Pilgrims in a Strange Land

Three

If you sail in uncharted waters, during storms, with mutinies underway, large rips in the sails, and sharks circling the craft, the outcome can’t be good. After all, you are made of clay, an earthen vessel.

There are those who apparently sail the seas unscathed. We read their biographies and marvel at their heroics, conquering for Jesus throughout their lives. Are these sanitized accounts? We wonder. Is there a thing or two left out? Was their inner thought life as pure as presented?  Were there not battles with the devil that were lost? Who makes the trip without incident anyway?

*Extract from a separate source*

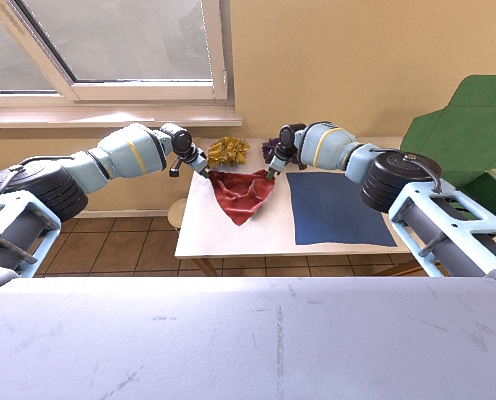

The Scripture is not so eager to clean up the lives of the saints; after all, why all the admonitions to live a godly and holy life. Right, it is not automatic. We do have David, and we have Peter. There is John Mark whom Paul refused to take with him on the second missionary journey because of a failure on the first. But this is not about excuse making or an invitation to hid behind the failures of others and thereby diminishes or even out right deny personal culpability.

Does not the devil lurk near the door? (see 1 Peter 5:8) Does not Satan wage war against the ‘woman’? (see Genesis 3:15) Is there really spiritual warfare that Christians engage in? If it is not real then the biblical doctrines around the demonic realm would be nothing more than a hoax. No the devil wins some small skirmishes, even some battles, though the final triumph goes to the Conqueror. Still by means of false signs and wonders, the lust of the flesh, the lust of the eyes, and the pride of life, the devil is a present and powerful enemy.

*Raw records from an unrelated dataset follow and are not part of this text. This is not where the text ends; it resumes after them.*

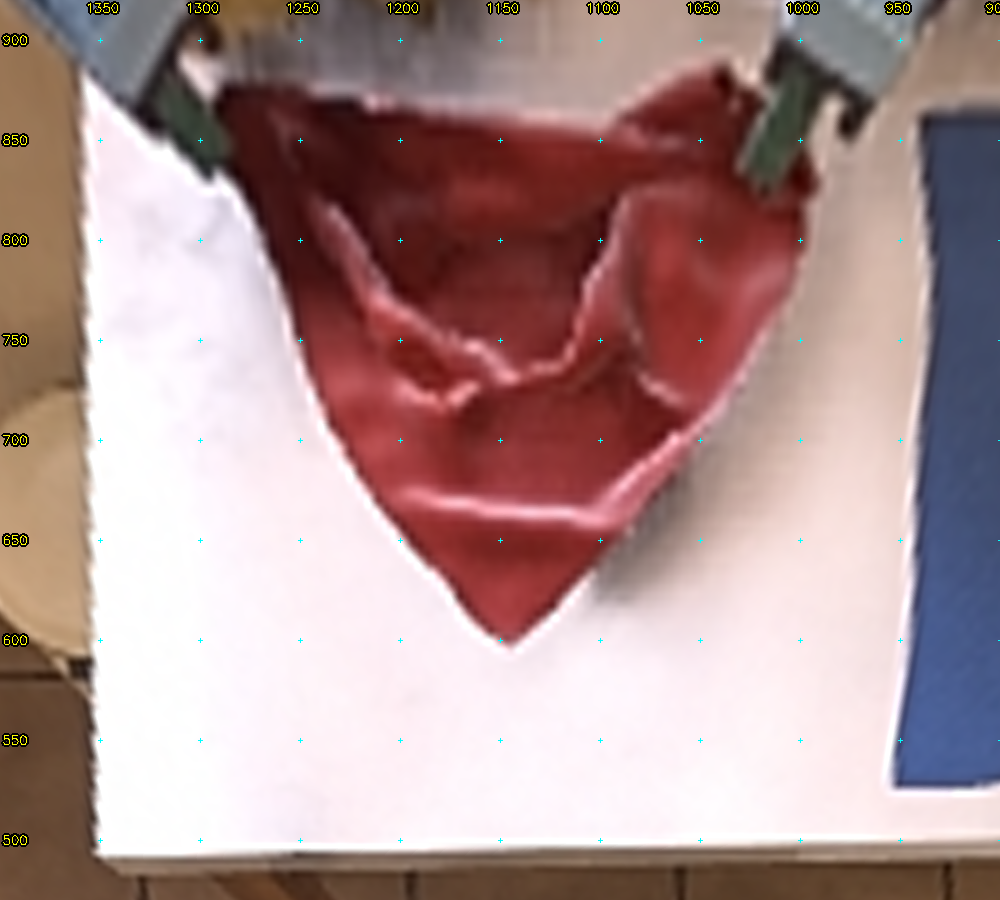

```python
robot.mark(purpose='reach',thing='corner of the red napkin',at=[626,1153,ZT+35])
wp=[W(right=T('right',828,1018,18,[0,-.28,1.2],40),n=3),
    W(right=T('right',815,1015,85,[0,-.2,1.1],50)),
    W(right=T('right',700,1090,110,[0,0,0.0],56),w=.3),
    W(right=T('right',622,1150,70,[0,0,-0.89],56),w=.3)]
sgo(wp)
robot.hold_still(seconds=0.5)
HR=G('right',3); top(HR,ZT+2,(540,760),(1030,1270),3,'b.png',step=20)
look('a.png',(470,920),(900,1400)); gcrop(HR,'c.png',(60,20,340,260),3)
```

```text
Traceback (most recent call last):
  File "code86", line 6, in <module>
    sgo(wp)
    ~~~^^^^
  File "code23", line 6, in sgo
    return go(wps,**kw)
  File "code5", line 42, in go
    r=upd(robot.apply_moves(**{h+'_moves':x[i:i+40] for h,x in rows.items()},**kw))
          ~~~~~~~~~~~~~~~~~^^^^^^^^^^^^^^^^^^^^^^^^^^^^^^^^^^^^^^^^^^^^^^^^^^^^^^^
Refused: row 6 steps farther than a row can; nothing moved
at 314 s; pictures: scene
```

Should the wounded be left on the field of battle to groan and suffer? Is it right that the shipwrecked be left to fight the raging elements and the sharks in the storm tossed seas — alone? Certainly they made their decisions; they deliberately rebelled and acted out. Shouldn’t they get what they earned!

The Good News is that there is mercy and grace for the believer as well as the non-believer. The Christian, but more, the Christian leader, is often rejected and ignored, unless of course he or she has a national following.

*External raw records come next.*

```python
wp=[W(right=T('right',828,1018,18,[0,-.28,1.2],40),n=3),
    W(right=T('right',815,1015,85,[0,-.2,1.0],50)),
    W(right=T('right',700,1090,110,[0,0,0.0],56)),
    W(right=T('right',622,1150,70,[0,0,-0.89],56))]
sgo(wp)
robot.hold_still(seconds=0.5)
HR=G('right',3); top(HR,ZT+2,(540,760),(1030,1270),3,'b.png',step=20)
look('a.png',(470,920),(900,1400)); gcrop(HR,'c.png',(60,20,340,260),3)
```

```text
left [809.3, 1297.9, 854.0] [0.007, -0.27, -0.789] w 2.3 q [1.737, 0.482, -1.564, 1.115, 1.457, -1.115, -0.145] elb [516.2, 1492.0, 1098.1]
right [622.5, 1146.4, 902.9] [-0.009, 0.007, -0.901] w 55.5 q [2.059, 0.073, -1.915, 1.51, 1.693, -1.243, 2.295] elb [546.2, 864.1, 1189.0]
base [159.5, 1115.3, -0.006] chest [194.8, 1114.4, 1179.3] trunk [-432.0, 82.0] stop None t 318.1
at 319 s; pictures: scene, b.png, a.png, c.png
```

Where are the first-responders? Where are those who do not fear getting their hands soiled and even scarred? Must we really abandon those who have fallen and so avoid guilt by association?  Are there those who will risk being castigated for not rejecting the beaten and robbed pilgrim?

There are such and I have discovered them. They are brave even fearless; they care more about the enemy not having his way with the victims, who are not without guilt certainly, but see a larger good, a life yet to be lived out. They care not if they are called “liberal” or a “partner in crime” and will risk the scorn directed at them. These good Samaritans — I have encountered some few along the journey who saw a fallen comrade battered and bloody. In their eyes they beheld a snap shot in time, which tells only a fraction of the story; they knew there would be more to be told.